Can You Save A Marriage With Counseling?
Does going to therapy or couples counseling really help solve all the issues that are tearing apart a relationship? This is the question most people are pondering as they grow desperate to save a marriage they really are not ready to let go of. The big question is whether talk sessions with someone else can really work for two people in crisis.
Many people go into the sessions expecting someone else to shoulder some of the work of getting the marriage back on the road of happiness. This is an unrealistic expectation as no one can do the actual work that leads to the restoration of a marriage besides the married people themselves.
People that go into their sessions expecting the therapist or counselor to validate their own thoughts and feelings and fix the problems that they see in their mate are the ones that come out disappointed. What a therapist really provides is objectivity, not validation. The mindset has to be different if this approach is going to work for the couple.
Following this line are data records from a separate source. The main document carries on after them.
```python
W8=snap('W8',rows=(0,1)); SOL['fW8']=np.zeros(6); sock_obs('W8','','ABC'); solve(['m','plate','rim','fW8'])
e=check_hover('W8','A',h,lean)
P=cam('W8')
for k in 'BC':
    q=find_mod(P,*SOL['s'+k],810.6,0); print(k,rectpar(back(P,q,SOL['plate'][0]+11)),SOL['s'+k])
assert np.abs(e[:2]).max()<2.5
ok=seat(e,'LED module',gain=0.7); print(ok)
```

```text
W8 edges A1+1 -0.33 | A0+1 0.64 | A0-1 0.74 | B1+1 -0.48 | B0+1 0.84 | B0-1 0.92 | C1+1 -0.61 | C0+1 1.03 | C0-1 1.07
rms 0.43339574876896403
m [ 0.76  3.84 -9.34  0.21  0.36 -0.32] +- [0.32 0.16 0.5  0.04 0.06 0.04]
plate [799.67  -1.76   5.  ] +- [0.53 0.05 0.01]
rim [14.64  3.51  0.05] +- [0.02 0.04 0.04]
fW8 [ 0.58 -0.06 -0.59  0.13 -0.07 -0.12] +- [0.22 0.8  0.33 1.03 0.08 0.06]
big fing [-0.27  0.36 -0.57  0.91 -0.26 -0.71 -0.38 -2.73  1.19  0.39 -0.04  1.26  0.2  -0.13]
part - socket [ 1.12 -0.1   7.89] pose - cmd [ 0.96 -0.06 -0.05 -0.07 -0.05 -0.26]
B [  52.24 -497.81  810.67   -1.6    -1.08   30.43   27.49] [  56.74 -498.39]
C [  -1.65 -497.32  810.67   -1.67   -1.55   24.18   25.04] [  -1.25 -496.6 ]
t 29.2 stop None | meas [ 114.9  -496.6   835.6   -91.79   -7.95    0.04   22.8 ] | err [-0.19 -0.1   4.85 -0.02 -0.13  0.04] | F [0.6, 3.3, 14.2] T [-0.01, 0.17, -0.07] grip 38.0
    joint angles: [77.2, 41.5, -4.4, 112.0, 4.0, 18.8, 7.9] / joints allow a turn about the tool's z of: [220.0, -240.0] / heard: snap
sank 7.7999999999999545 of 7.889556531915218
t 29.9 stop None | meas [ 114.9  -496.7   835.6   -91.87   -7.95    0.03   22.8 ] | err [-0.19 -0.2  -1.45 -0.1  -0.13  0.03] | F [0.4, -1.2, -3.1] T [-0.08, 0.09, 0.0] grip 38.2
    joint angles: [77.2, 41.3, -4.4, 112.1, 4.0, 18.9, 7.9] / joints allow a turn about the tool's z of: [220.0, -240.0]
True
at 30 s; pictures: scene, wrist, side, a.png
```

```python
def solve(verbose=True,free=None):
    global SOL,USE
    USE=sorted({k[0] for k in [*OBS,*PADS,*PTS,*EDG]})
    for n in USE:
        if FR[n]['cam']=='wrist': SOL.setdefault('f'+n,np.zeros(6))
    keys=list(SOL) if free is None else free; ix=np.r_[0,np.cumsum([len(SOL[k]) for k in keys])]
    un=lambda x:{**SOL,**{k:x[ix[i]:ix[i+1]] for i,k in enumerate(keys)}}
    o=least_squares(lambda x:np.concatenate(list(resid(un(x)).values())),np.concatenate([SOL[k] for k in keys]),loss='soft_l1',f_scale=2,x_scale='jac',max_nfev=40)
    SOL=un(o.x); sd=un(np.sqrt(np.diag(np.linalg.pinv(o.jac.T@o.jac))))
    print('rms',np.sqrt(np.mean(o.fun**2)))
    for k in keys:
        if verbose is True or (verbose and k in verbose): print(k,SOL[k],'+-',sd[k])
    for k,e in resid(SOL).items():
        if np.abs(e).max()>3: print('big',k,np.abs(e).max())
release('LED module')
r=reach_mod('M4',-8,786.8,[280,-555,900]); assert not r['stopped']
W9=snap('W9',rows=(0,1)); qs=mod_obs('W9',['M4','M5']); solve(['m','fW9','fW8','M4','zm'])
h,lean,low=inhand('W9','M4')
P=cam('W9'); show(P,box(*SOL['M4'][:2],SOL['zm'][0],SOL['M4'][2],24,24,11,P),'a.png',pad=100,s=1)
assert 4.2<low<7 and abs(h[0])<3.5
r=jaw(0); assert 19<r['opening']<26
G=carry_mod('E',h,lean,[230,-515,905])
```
A therapist is not going to take sides or say one person is right and the other wrong. Their job is essentially to steer the couple to working out the issues, which are created equally by both of them. They both share bits and pieces of the blame, but therapy is not about blame.
What a therapist does is get you to ultimately open up to one another so that the root issues standing in the way of happiness can be discovered. Believe it or not, the real issues are not who forgets to take out the trash or who forgot someone’s birthday.
Under every petty argument is a deeper issue.
In order to get to the bigger problems you have to go into counseling without the idea that someone is right and the other wrong. You have to be willing to just listen to your spouse without assuming what their words mean for you personally.
For example, instead of getting defensive that she says she feels lonely and screaming that you have to work so it’s not your fault; just listen. Don’t translate it to mean anything about you. She is lonely. That is all.
If you want to save a marriage through therapy sessions then you can’t automatically feel blamed by your spouse’s problems. It’s extremely difficult to hear that the other is lonely without blaming yourself, but that is what must be done to make this approach work.